The objective of this course is to:

  • Provide students with a foundation in Artificial Intelligence (AI), covering intelligent agents, search techniques, knowledge representation, machine learning, and AI ethics
  • Equip students with both theoretical understanding and practical skills to apply AI techniques to real-world problems
  • Develop awareness of the ethical and societal implications of AI systems

Practical sessions cover intelligent agents and problem formulation, uninformed and informed search techniques, adversarial search, constraint satisfaction problems, evolutionary computation, knowledge representation, probabilistic and fuzzy reasoning, machine learning pipeline, supervised and unsupervised learning, neural networks and deep learning, and AI applications and ethics. (45 hours)

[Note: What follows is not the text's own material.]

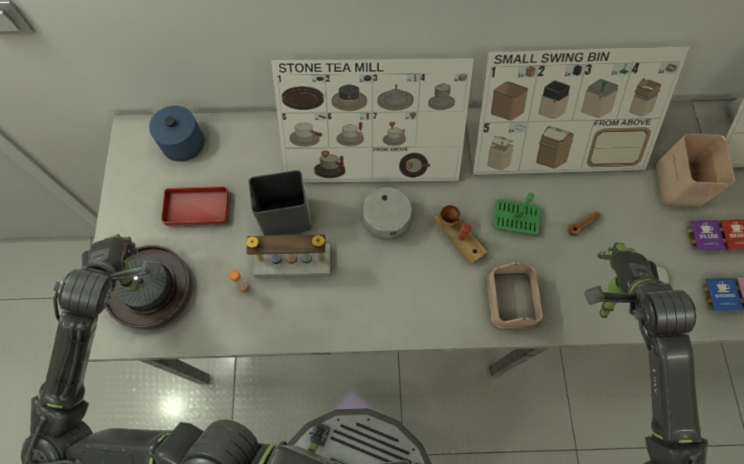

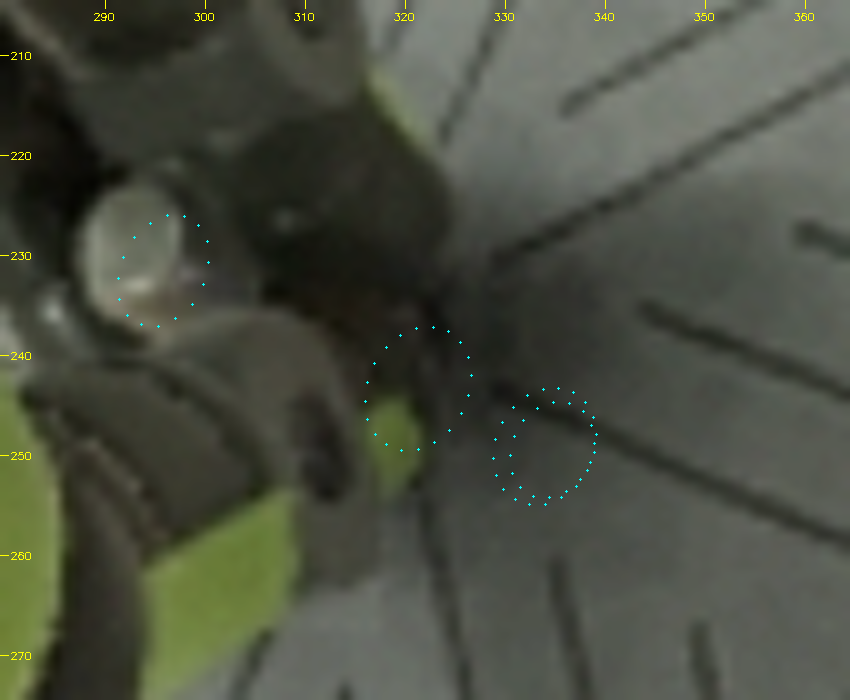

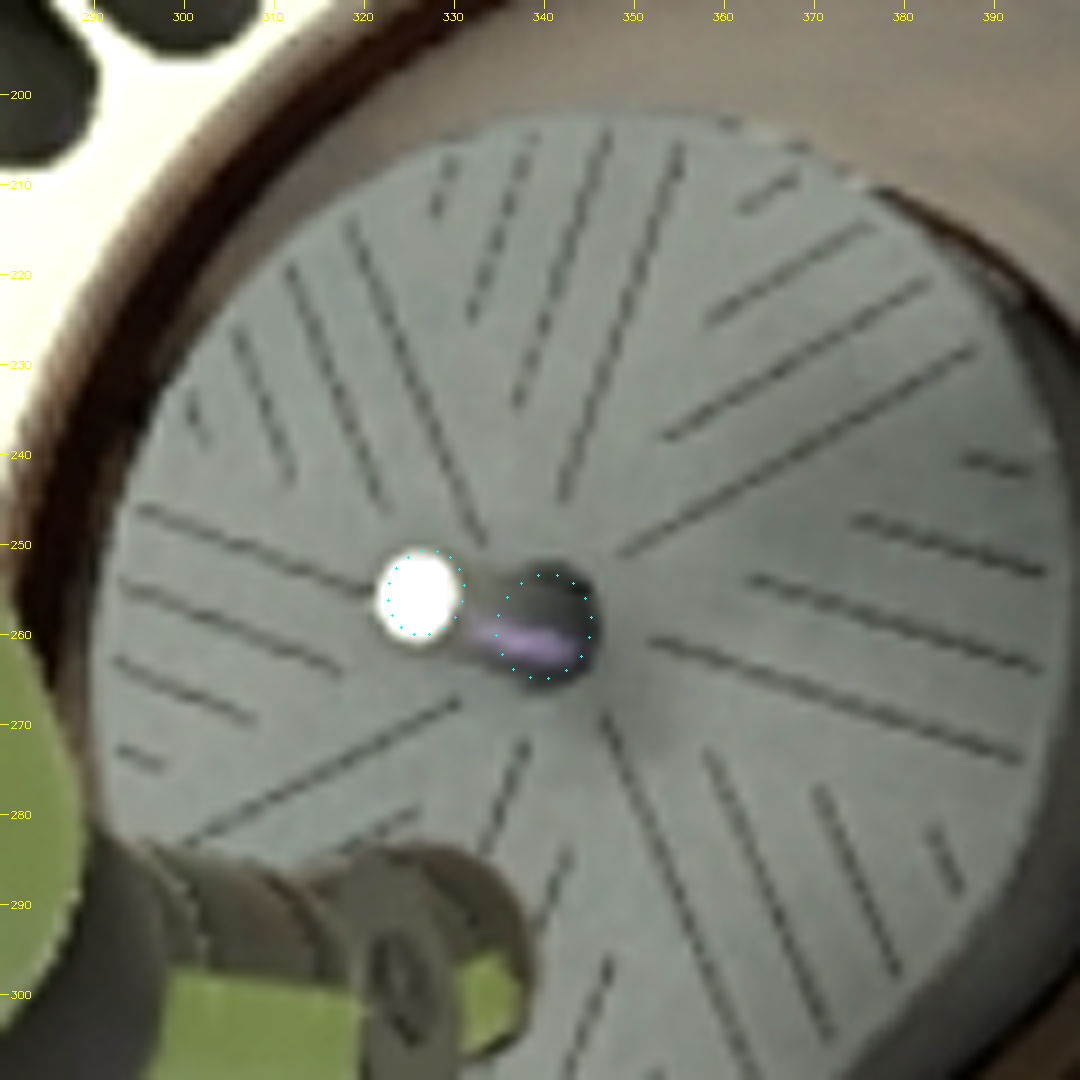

This syllabus follows the official BCT curriculum of Tribhuwan University. In case of any doubt or revision, the university's published syllabus shall be considered authoritative. https://ioe.tu.edu.np/pages/computer-engineering-curriculum-structure-2635

Note: Chapters 1, 6, and 7 together carry 14 marks and require approximately 11 hours of study.